Wednesday, September 01, 2010

Former Anchorage Boy Blogs in NY About Vanity Fair's Palin Story

Marty Beckerman grew up in Anchorage and now lives and works in New York.  Among other things he blogs.  His short piece on The Awl  begins with comments on the Michael Joseph Gross piece in the new VF, then goes on to talk about what it's like to be from Alaska.  [Disclosure:  I knew Marty when he was a kid here in Anchorage, but haven't seen him for a long while. He had a bizarre sense of humor back then and even wrote a book in college and seems to have found someone to pay him to keep writing. The bio says he's written two more books and he's the online features editor at Esquire.]
The new Vanity Fair Sarah Palin profile is enthralling: rage-fueled breakdowns, domestic violence (is there a battered spouse center for First Dudes?) and Madoff-worthy financial manipulation. Equally fascinating is the climate of fear and confusion that Michael Joseph Gross discovered in Wasilla, where townspeople are terrified of discussing their former mayor/governor, and deeply uncomfortable with the world-famous media creation that she has become. "To appreciate how alien Palin has become in Wasilla, how inscrutable to her own people, you have to wrap your mind around the fact that Sarah Palin is more famous than any other Alaskan, ever," Gross writes. "It still does not quite seem real to most Alaskans that there are all these thousands of people in the Lower 48 turning out for … Sarah."
Echoing the fear theme, someone mentioned that Joe McGuiness said that he was surprised at the level of Palinphobia in Wasilla.  Fear seems to be a characteristic of the Republican party in Alaska.  Someone else mentioned good friends who wouldn't contribute to non-partisan candidates because the party would punish them for straying from the fold. 

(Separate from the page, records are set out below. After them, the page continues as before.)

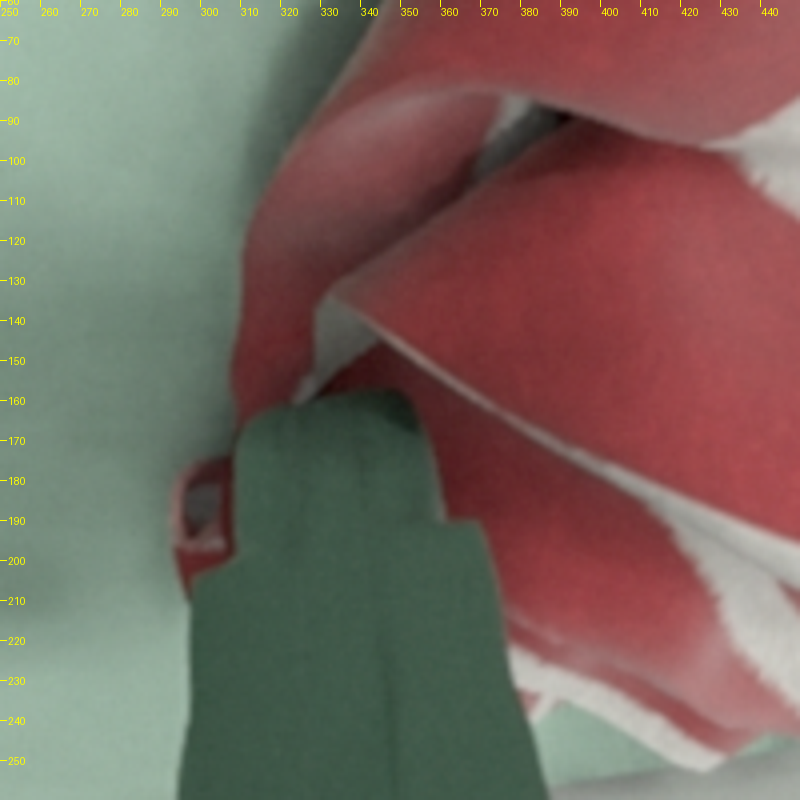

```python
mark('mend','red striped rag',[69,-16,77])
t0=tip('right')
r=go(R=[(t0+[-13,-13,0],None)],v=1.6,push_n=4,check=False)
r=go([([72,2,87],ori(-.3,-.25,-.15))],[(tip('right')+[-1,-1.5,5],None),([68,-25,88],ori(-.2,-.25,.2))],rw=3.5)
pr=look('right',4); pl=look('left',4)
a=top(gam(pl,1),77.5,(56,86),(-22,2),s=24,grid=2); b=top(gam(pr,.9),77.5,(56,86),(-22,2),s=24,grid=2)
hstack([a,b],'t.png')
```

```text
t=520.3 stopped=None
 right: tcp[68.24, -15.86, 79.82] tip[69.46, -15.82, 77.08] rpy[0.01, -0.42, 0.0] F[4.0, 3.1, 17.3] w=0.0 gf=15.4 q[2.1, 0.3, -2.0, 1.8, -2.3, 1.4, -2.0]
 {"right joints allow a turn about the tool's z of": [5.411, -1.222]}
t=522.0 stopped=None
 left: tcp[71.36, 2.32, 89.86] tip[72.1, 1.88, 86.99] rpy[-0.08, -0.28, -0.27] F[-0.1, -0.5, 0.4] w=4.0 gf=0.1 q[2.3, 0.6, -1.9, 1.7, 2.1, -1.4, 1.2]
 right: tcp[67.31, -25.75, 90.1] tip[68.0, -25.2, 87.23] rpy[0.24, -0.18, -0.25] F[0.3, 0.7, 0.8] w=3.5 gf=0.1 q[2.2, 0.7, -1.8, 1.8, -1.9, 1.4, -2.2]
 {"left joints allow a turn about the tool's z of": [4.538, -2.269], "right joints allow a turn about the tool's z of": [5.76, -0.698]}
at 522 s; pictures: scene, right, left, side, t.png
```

Below is a paragraph from the actual Vanity Fair article about Palin's tipping habits. 
Palin does not always treat those ordinary people well, however—it depends on who is watching. Of the many famous people who have stayed at the Hyatt in Wichita (Cher, Reba McEntire, Neil Young), Sarah Palin ranks as the all-time worst tipper: $5 for seven bags. But the bellhops had it good in Kansas, compared with the bellman at another midwestern hotel who waited up until past midnight for Palin and her entourage to check in—and then got no tip at all for 10 bags. He was stiffed again at checkout time. The same went for the maids who cleaned Palin’s rooms in both places—no tip whatsoever. The only time I heard of Palin giving a generous tip was in St. Joseph, Michigan, after the owner of Kilwin’s chocolate shop, on State Street, sent a CARE package to Palin’s suite, and Palin walked to the store to say thank you. She also wanted to buy more boxes of candy to take home. When the owner would not accept her money, Palin, encircled by the crowd that had jammed the store to get a glimpse of her, pressed a hundred-dollar bill into the woman’s hand, saying, “This is for the staff.” That Ben Franklin was the talk of State Street the whole rest of the day. 

The whole VF article is here.

1 comment:

  1. Bad tippers are really the lowest of the low to me, I don't need to know anything else about a person, especially a person with lots of money.